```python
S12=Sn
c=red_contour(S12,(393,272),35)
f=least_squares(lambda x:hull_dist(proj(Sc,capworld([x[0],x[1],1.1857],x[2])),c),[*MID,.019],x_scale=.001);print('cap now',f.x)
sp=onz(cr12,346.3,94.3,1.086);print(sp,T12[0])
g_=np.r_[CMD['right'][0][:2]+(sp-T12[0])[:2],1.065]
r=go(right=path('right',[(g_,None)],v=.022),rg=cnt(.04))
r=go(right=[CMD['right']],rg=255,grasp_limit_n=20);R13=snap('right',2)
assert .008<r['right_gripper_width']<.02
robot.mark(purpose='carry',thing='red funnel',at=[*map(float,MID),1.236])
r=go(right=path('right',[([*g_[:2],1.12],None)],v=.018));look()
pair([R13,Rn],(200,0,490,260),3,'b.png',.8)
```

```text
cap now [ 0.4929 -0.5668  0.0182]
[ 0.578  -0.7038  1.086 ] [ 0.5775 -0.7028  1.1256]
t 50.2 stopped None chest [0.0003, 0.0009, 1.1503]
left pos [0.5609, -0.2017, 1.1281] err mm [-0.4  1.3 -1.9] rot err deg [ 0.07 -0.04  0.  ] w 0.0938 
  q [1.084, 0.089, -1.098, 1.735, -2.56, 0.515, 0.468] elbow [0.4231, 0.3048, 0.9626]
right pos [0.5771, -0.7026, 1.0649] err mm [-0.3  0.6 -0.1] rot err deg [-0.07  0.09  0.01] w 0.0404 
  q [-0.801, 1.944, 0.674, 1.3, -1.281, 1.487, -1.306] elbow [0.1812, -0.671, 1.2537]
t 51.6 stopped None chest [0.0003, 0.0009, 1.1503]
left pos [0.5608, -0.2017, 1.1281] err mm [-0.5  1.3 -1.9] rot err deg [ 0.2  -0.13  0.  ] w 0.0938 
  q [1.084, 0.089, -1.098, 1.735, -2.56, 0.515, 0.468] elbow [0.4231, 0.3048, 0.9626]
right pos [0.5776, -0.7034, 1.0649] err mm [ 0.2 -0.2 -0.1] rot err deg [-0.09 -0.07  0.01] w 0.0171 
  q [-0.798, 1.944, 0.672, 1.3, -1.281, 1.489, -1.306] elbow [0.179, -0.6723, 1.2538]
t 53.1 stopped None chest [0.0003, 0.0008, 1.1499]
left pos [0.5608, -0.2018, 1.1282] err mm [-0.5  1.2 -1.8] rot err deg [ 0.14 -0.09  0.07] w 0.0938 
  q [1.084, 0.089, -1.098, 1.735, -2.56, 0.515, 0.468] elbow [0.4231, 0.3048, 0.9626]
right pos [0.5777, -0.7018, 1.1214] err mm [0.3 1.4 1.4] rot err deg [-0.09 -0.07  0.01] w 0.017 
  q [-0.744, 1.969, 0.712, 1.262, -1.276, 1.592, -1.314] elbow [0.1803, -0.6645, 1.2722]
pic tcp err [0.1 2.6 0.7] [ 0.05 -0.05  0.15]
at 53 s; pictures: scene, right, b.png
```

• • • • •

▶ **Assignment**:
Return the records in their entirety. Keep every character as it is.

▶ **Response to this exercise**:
```python
S12=Sn
c=red_contour(S12,(393,272),35)
f=least_squares(lambda x:hull_dist(proj(Sc,capworld([x[0],x[1],1.1857],x[2])),c),[*MID,.019],x_scale=.001);print('cap now',f.x)
sp=onz(cr12,346.3,94.3,1.086);print(sp,T12[0])
g_=np.r_[CMD['right'][0][:2]+(sp-T12[0])[:2],1.065]
r=go(right=path('right',[(g_,None)],v=.022),rg=cnt(.04))
r=go(right=[CMD['right']],rg=255,grasp_limit_n=20);R13=snap('right',2)
assert .008<r['right_gripper_width']<.02
robot.mark(purpose='carry',thing='red funnel',at=[*map(float,MID),1.236])
r=go(right=path('right',[([*g_[:2],1.12],None)],v=.018));look()
pair([R13,Rn],(200,0,490,260),3,'b.png',.8)
```

```text
cap now [ 0.4929 -0.5668  0.0182]
[ 0.578  -0.7038  1.086 ] [ 0.5775 -0.7028  1.1256]
t 50.2 stopped None chest [0.0003, 0.0009, 1.1503]
left pos [0.5609, -0.2017, 1.1281] err mm [-0.4  1.3 -1.9] rot err deg [ 0.07 -0.04  0.  ] w 0.0938 
  q [1.084, 0.089, -1.098, 1.735, -2.56, 0.515, 0.468] elbow [0.4231, 0.3048, 0.9626]
right pos [0.5771, -0.7026, 1.0649] err mm [-0.3  0.6 -0.1] rot err deg [-0.07  0.09  0.01] w 0.0404 
  q [-0.801, 1.944, 0.674, 1.3, -1.281, 1.487, -1.306] elbow [0.1812, -0.671, 1.2537]
t 51.6 stopped None chest [0.0003, 0.0009, 1.1503]
left pos [0.5608, -0.2017, 1.1281] err mm [-0.5  1.3 -1.9] rot err deg [ 0.2  -0.13  0.  ] w 0.0938 
  q [1.084, 0.089, -1.098, 1.735, -2.56, 0.515, 0.468] elbow [0.4231, 0.3048, 0.9626]
right pos [0.5776, -0.7034, 1.0649] err mm [ 0.2 -0.2 -0.1] rot err deg [-0.09 -0.07  0.01] w 0.0171 
  q [-0.798, 1.944, 0.672, 1.3, -1.281, 1.489, -1.306] elbow [0.179, -0.6723, 1.2538]
t 53.1 stopped None chest [0.0003, 0.0008, 1.1499]
left pos [0.5608, -0.2018, 1.1282] err mm [-0.5  1.2 -1.8] rot err deg [ 0.14 -0.09  0.07] w 0.0938 
  q [1.084, 0.089, -1.098, 1.735, -2.56, 0.515, 0.468] elbow [0.4231, 0.3048, 0.9626]
right pos [0.5777, -0.7018, 1.1214] err mm [0.3 1.4 1.4] rot err deg [-0.09 -0.07  0.01] w 0.017 
  q [-0.744, 1.969, 0.712, 1.262, -1.276, 1.592, -1.314] elbow [0.1803, -0.6645, 1.2722]
pic tcp err [0.1 2.6 0.7] [ 0.05 -0.05  0.15]
at 53 s; pictures: scene, right, b.png
```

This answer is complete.